Warning: Avoid using ISMEAR>0 for semiconductors and insulators, since this often leads to incorrect results (the occupancies of some states might be smaller than 0, or larger than 1). |
Errors for, e.g., phonons frequencies can be substantial, i.e., exceeding 20 %. These errors are very hard to spot if you do not look carefully. For insulators, use ISMEAR=0 or ISMEAR=-5.
The Gaussian-smearing method leads to very reasonable results in most cases. Within this method it is necessary to extrapolate from finite SIGMA results to SIGMA=0 results. You can find an extra line in the OUTCAR file: energy( SIGMA→0 ), giving the extrapolated results. Large SIGMA values lead to a similar error as the Methfessel-Paxton scheme, but in contrast to the Methfessel-Paxton scheme one can not determine how large the error due to the smearing is without systematically reducing SIGMA. In this respect, the method of Methfessel-Paxton is more convenient than the Gaussian smearing method. In addition, in the Gaussian smearing method forces and the stress tensor are consistent with the free energy and not the energy for SIGMA→0. Overall the Methfessel-Paxton method is somewhat easier to use for metallic systems.
Summary
- If you have no a priori knowledge of your system, for instance, if you do not know whether your system is an insulator, semiconductor or metal then always use Gaussian smearing ISMEAR=0 in combination with a small SIGMA=0.03-0.05.

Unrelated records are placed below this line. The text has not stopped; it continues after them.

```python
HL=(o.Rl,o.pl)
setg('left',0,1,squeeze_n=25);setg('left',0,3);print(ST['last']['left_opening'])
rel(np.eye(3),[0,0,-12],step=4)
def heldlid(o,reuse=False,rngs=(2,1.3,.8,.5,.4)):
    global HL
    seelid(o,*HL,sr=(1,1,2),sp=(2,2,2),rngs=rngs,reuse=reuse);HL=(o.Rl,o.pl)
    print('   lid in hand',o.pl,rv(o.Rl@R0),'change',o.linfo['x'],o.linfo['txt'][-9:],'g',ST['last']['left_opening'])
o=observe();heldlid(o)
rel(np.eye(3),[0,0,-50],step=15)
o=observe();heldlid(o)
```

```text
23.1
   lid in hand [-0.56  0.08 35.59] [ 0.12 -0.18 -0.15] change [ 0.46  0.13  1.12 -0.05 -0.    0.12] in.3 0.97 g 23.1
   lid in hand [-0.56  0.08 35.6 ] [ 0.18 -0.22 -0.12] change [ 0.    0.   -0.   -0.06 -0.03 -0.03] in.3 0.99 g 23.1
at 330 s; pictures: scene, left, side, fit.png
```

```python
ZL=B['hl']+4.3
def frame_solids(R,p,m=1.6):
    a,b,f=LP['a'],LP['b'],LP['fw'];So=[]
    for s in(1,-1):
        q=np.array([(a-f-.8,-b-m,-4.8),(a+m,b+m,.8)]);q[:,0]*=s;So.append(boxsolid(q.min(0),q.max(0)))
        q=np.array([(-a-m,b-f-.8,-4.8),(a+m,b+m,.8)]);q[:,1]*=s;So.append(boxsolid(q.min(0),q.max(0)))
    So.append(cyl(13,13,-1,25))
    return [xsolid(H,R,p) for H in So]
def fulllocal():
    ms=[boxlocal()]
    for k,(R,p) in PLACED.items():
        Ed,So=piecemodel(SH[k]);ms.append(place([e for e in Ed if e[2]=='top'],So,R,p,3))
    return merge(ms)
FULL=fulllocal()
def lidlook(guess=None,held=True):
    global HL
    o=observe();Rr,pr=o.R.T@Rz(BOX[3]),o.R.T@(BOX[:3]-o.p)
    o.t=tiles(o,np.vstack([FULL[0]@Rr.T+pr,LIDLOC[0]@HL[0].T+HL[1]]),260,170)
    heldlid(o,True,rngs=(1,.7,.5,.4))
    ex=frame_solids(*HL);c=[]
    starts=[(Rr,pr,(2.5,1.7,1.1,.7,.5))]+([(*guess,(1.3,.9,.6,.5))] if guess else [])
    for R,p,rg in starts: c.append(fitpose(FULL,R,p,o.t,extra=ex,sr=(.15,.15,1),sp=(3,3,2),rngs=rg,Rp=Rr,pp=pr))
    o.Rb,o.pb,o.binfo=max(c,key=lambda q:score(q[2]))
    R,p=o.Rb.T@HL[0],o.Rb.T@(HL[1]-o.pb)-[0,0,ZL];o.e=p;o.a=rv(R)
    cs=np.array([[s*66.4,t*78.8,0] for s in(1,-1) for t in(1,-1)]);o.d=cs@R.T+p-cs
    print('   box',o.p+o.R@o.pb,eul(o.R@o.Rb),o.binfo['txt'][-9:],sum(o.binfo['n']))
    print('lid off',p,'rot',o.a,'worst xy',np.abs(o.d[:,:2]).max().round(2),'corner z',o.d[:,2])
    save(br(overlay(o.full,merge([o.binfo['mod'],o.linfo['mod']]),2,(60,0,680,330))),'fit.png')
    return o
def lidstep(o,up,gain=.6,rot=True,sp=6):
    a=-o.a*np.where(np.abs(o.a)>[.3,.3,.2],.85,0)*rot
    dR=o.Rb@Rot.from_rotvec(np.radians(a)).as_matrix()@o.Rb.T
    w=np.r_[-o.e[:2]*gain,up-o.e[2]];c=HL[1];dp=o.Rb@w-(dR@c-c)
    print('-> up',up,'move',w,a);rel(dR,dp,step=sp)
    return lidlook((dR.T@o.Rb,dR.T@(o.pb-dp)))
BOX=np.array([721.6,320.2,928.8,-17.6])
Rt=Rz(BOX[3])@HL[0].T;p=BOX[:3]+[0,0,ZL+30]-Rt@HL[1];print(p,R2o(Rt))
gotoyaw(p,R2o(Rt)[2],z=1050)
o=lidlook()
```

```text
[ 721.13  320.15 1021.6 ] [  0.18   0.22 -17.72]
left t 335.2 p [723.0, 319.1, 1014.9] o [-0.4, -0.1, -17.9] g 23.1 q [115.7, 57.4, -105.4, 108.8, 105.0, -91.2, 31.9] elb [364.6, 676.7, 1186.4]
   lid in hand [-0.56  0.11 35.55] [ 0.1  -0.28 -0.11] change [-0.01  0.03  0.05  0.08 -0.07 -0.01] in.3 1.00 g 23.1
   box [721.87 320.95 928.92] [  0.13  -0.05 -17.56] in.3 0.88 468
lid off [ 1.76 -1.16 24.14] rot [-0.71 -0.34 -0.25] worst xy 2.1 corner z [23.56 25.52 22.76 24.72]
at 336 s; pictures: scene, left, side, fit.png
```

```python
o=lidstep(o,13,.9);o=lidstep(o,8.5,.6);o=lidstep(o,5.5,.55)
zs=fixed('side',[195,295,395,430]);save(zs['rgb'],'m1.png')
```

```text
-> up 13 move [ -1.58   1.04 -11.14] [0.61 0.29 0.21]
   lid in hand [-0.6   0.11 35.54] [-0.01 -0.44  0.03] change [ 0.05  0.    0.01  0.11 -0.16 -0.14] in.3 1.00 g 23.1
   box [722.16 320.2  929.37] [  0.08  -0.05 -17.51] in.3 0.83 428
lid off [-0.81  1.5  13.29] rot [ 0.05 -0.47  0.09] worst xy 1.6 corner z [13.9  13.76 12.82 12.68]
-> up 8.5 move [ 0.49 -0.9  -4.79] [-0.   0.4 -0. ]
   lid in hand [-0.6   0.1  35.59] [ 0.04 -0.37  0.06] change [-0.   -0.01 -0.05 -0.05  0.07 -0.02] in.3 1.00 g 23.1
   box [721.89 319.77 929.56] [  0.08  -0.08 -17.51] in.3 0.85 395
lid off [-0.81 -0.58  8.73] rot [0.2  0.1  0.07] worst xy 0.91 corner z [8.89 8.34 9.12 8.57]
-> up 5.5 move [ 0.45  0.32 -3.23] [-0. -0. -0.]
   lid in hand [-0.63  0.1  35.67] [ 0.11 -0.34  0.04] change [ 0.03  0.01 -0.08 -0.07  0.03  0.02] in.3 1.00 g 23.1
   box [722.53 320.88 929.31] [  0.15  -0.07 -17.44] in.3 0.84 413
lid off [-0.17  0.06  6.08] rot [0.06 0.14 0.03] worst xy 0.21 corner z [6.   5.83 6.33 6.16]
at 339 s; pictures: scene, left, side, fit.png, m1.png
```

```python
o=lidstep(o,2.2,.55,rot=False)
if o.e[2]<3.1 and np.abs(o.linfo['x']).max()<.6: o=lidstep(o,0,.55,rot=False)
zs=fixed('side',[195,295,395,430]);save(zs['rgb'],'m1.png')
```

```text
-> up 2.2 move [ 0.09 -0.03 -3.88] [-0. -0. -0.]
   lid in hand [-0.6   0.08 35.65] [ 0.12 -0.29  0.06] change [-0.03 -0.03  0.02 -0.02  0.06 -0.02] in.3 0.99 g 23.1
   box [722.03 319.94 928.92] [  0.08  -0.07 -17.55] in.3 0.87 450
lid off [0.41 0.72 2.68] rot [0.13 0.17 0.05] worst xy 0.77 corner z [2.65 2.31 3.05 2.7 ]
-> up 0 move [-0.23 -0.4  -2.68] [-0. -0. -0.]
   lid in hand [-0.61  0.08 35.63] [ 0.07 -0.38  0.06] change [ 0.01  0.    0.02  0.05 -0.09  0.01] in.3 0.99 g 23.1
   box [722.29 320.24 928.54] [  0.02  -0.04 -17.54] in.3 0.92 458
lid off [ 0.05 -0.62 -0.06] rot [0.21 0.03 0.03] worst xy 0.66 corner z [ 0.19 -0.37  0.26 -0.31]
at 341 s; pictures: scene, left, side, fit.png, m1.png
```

- This is not the default in VASP yet, so to be on the safe side, you might want to include this setting in all your INCAR files.
- For semiconductors or insulators, use the tetrahedron method (ISMEAR=-5), if the cell is too large (or if you use only a single or two k points) use ISMEAR=0 in combination with a small SIGMA=0.03-0.05.
- For relaxations in metals, use ISMEAR=1 or ISMEAR=2 and an appropriate SIGMA value (the entropy term should be less than 1 meV per atom). For metals a reasonable value is often SIGMA= 0.2 (which is the default).
- Mind again: Avoid using ISMEAR>0 for semiconductors and insulators since it might cause severe problems.
- For the calculations of the DOS and very accurate total-energy calculations (no relaxation in metals), use the tetrahedron method (ISMEAR=-5).